Village in South Khorasan province, Iran

Bozhughar (بژوغر) (Note: Also romanized as Bozhūghar; also known as Bozhdāghar (بژداغر) and Bozdeghar) is a village in Dastgerdan Rural District of the Central District (Note: Formerly Dastgerdan District of Tabas County) in Eshqabad County, South Khorasan province, Iran.

==Demographics==
===Population===
At the time of the 2006 National Census, the village's population was 91 in 27 households, when it was in Dastgerdan District (Note: Renamed the Central District of Eshqabad County) of Tabas County, Yazd province.

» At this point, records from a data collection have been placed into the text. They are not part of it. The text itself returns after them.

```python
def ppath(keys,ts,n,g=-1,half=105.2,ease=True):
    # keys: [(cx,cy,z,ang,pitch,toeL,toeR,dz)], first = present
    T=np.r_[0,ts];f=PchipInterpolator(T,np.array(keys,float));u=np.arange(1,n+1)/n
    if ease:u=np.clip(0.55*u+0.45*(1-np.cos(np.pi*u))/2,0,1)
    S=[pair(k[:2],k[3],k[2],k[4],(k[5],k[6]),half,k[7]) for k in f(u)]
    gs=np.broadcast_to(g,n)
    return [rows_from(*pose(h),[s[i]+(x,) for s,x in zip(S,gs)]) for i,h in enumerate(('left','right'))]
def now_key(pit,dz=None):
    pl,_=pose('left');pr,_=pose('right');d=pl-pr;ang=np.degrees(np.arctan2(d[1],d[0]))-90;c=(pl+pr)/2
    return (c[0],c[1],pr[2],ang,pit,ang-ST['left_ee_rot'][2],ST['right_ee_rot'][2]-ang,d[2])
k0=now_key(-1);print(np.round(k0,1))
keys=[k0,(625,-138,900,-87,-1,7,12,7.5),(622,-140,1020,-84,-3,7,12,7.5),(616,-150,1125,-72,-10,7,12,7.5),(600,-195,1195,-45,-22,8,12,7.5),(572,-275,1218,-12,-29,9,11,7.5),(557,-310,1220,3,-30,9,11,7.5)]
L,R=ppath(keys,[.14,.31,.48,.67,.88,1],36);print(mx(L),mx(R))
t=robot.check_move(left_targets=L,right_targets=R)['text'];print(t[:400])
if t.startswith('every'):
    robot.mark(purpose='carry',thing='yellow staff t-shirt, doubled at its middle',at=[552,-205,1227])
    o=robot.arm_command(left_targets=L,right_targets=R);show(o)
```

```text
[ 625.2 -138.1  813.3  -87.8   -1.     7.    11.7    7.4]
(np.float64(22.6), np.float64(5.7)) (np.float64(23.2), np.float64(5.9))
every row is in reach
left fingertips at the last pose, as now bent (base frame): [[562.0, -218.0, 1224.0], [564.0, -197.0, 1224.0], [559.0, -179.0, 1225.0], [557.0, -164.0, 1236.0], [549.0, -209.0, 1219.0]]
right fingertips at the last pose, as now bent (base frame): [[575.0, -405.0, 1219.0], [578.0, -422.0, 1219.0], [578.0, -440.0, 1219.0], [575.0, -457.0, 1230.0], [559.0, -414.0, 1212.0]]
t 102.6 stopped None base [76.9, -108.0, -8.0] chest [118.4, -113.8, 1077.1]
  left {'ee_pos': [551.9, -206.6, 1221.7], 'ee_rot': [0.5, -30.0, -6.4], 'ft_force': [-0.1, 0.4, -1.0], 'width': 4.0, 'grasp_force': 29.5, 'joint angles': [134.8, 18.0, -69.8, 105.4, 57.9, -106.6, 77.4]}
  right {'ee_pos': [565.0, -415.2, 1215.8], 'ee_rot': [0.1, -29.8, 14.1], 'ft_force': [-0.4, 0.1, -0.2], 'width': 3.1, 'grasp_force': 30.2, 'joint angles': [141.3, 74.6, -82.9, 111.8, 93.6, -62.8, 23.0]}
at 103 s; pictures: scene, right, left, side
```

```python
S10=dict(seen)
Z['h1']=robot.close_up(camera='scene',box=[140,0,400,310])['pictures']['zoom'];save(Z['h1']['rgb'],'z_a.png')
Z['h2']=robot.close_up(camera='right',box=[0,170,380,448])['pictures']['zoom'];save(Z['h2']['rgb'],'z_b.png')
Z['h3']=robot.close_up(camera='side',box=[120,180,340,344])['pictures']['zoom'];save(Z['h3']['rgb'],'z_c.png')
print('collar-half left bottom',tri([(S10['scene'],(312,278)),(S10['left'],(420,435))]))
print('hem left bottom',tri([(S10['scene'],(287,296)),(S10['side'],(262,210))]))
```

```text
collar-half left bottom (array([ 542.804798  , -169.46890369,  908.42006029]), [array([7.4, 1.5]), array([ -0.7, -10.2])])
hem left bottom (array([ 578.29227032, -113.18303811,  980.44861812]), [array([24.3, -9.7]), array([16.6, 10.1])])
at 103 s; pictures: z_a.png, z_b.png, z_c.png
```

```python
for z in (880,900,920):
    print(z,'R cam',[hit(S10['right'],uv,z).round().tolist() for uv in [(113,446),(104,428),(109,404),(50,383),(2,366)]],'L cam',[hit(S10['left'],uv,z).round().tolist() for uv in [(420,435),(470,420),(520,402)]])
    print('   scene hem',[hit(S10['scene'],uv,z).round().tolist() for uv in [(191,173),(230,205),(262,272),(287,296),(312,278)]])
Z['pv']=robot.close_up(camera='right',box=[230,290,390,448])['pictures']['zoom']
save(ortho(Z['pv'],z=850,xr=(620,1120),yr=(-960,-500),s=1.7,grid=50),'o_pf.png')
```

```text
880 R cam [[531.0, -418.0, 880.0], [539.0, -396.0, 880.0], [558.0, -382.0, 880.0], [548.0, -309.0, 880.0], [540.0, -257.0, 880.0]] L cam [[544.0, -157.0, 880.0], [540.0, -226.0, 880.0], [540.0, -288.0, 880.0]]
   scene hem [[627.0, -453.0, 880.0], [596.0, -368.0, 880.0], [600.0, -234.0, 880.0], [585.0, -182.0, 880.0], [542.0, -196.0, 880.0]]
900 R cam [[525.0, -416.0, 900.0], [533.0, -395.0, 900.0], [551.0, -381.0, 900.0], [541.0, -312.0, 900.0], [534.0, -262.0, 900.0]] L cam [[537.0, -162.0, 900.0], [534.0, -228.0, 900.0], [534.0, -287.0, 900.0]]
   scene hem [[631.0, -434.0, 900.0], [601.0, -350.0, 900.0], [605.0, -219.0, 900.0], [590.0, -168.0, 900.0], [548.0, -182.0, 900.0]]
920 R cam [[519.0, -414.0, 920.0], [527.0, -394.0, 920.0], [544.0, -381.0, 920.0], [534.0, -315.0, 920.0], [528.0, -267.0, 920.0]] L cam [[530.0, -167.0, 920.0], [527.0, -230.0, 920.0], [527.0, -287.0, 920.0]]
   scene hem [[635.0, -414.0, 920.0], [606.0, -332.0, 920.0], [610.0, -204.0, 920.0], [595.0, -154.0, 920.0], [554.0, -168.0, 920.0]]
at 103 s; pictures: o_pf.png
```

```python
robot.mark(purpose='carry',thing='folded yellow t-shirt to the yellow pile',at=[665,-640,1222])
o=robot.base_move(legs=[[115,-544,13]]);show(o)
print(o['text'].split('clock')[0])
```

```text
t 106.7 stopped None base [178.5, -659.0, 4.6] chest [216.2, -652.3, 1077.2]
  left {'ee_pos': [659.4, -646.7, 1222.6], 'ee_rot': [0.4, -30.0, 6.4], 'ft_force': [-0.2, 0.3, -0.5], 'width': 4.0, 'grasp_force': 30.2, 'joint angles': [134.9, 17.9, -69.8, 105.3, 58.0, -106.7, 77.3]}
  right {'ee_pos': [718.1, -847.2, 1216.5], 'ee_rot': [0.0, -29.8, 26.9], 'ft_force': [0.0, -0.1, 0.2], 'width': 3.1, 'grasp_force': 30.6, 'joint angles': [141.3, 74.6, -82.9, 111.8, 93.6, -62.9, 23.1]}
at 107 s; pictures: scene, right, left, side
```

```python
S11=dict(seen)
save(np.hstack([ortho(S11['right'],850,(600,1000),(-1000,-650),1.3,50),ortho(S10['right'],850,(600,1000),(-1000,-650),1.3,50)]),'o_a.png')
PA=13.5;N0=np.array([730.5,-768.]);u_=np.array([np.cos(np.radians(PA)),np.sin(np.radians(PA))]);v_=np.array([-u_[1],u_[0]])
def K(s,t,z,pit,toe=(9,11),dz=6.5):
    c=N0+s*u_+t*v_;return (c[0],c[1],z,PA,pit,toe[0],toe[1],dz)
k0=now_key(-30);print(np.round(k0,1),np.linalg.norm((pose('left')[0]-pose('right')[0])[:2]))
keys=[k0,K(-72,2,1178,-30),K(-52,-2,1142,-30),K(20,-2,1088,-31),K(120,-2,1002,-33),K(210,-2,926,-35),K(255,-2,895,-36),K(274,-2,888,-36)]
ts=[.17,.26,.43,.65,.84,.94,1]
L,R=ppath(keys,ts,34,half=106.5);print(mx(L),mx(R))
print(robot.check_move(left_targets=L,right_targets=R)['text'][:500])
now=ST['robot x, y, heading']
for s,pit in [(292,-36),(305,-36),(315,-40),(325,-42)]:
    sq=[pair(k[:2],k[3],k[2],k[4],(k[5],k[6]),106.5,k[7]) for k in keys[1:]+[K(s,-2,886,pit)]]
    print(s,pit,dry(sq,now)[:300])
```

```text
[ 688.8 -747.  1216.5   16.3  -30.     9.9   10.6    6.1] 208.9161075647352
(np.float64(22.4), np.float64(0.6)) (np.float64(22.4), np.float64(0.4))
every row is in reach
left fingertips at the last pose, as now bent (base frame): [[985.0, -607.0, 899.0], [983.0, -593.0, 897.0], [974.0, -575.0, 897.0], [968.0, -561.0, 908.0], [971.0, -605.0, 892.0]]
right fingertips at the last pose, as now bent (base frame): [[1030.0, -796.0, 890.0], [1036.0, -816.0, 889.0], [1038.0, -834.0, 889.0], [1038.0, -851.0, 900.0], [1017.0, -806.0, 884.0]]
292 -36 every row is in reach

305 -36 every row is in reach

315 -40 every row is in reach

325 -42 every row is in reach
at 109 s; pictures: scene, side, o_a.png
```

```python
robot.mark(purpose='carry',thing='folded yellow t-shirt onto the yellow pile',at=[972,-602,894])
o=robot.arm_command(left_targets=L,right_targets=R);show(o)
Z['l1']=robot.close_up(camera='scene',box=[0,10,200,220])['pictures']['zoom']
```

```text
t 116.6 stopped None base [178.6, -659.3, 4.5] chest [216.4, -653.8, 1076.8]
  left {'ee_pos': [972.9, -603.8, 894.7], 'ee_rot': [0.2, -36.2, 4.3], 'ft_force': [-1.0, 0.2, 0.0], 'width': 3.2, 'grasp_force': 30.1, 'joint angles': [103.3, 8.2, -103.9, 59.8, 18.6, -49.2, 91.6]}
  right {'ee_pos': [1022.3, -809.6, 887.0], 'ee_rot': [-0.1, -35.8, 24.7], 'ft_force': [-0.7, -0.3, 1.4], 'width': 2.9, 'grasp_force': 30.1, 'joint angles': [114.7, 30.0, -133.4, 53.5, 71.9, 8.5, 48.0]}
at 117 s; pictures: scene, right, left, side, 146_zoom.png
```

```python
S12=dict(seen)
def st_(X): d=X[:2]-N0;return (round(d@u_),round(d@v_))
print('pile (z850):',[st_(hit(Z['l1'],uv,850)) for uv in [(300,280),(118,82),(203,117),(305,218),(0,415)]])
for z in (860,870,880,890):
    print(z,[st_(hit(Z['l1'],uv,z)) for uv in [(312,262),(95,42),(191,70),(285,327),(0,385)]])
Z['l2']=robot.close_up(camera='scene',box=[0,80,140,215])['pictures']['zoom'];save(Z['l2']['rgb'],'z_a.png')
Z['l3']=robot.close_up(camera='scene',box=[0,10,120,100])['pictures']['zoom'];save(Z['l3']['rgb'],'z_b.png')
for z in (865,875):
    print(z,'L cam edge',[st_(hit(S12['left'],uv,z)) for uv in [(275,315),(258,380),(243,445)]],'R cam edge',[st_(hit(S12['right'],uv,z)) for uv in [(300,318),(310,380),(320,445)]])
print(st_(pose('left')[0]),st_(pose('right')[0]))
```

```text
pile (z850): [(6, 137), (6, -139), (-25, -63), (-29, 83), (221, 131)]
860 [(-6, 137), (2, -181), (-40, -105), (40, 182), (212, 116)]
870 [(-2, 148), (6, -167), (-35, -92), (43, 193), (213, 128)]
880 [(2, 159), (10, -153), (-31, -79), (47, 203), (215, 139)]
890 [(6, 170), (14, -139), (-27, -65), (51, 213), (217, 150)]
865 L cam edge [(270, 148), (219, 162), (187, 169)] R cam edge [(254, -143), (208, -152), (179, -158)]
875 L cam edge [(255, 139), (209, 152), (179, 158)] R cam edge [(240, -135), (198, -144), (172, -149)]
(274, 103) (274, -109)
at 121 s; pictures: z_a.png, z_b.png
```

The following census in 2011 counted 70 people in 23 households. The 2016 census measured the population of the village as 91 people in 30 households, by which time the county had been separated from the province to join South Khorasan province.

In 2024, the district was separated from the county in the establishment of Eshqabad County and renamed the Central District.